Thank you for asking. This week is going well. It’s not like infinite Wednesday because I got a puppy during the week, so I’m happy we have Albus the Dumble Dog. He’s now part of the family. Harry Potter theme here, and he’s pretty shaggy.
I have tons of fun and am getting bitten to pieces. Generally he’s all around great, but he’s a puppy. At around 6 o clock, it’s hyper time. That continues til about 10.
Enough about my puppy. Today, I am going to have a topic based on community. It’s a bit of a how to, and a manifesto.
I think about this a lot, oddly enough: communities, subcultures, context, subcultural groupings – how these things form. We, as the handstand community, that includes anyone who listens to this podcast, as you are interested in handstands – but the growing community presents shows, sets ourselves up…
We need different layers and strata to have a community. Handstands is an emerging discipline. It was a performance art, and it still is. It’s used in the context of different disciplines – gymnastics, yoga, acrobatics – but it’s becoming its own thing. Just as bouldering was a subset of climbing, and now it’s possibly even bigger than climbing.
You will have the same with hand balance. No matter where you’re starting, there is somewhere you can train. There is some level you can get involved in and learn to handstand. If I want to do a ten second handstand, awesome. If I want to do the highest level of one arm, awesome. And everything from in between, there is a place for someone.
Taking handstands out of its context – I don’t want to do tumbling or gymnastics, just handstands – that’s cool. I have no interest in performing, cool. I have no interest in performing, but train handstands for a couple of years and want to turn it into more of an art form, because it’s giving me an outlet for my creativity. Awesome.
We need to foster this idea that the community is inclusive, at every level.

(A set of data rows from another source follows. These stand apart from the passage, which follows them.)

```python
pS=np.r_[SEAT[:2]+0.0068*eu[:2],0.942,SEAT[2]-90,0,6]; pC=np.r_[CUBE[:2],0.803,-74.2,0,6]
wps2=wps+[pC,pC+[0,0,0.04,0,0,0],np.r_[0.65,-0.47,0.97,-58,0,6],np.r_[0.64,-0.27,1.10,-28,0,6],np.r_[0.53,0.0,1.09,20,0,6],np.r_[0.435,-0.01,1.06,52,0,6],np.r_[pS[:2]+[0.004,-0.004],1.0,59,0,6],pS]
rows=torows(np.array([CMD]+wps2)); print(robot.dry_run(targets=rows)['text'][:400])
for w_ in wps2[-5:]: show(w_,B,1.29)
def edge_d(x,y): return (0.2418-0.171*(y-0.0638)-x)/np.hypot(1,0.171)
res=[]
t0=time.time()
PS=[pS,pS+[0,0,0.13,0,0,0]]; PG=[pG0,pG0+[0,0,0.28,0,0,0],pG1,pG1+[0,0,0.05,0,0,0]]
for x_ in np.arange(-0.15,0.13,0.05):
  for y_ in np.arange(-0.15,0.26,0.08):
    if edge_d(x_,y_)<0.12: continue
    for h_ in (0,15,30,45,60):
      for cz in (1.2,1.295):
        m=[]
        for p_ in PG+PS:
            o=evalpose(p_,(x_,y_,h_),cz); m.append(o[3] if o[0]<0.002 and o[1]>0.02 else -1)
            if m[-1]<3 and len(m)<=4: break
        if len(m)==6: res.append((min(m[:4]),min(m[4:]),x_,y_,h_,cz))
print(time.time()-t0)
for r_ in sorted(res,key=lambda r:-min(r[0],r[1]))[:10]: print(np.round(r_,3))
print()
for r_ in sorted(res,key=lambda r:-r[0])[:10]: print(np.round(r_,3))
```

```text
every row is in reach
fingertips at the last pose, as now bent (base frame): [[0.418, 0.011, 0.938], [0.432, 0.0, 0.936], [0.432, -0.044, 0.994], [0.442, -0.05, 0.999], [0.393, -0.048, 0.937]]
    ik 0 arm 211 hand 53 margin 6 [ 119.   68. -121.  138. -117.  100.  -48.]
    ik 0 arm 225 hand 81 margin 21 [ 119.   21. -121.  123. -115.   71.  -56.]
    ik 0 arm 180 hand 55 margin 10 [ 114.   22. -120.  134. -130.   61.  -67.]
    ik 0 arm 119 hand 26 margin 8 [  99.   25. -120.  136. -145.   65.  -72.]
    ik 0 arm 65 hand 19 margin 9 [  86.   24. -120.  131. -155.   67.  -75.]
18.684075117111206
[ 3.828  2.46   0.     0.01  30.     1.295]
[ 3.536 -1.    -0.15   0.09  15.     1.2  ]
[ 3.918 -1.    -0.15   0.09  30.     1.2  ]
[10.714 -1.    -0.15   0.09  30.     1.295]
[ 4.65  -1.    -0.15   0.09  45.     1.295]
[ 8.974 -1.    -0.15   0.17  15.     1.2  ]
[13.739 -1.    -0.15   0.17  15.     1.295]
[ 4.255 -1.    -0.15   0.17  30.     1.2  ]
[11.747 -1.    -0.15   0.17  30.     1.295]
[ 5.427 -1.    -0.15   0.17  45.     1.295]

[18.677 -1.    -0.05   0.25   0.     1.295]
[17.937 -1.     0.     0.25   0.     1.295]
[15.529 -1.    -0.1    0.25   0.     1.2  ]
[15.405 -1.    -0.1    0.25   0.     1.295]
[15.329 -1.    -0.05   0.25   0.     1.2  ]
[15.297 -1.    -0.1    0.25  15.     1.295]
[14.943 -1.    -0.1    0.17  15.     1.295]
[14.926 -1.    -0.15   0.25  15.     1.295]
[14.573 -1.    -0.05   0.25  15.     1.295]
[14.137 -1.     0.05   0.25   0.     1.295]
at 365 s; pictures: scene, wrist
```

To clarify things, we can include diversity and all these things where we don’t want to discriminate. That goes without saying. What I’m talking more about is finding a place for everyone in the community to feel welcome, respected, and open. These are values of a good community.
You want to be a part of what we do? We all stare at the floor, which is odd, so we might as well have one more person to help our numbers, so we’re a bit less odd. This is what I’m looking for, or we should be aiming for.
How does this happen in practice? I actually have a model for everyone I want to share. It’s weird; it comes from the juggling and object manipulation community, and their successes and failures. It’s interesting to see.
In the juggling community, where I got introduced to circus arts, there is a hierarchal, splinter cell organization. It starts at the lower level, with the local juggling clubs or meet ups. These generally take two forms. You have a formal or informal meet up. A formal meet up is when someone either rents a hall or training space and says, between here and here at these times, turn up and we will be juggling. This can be in the form of a club.
We can have a handstand club. One advantage to this set up is we can slowly accrue funds and buy equipment. Slowly we will start getting equipment as part of the club. The club is as much a social club as anything else, so it fulfills this need. We have some outings, meet ups, BBQs, whatever.
Generally in the juggling society, a lot of them are run in tangent with universities. Universities generally have good clubs, but there is no reason you can’t have them elsewhere.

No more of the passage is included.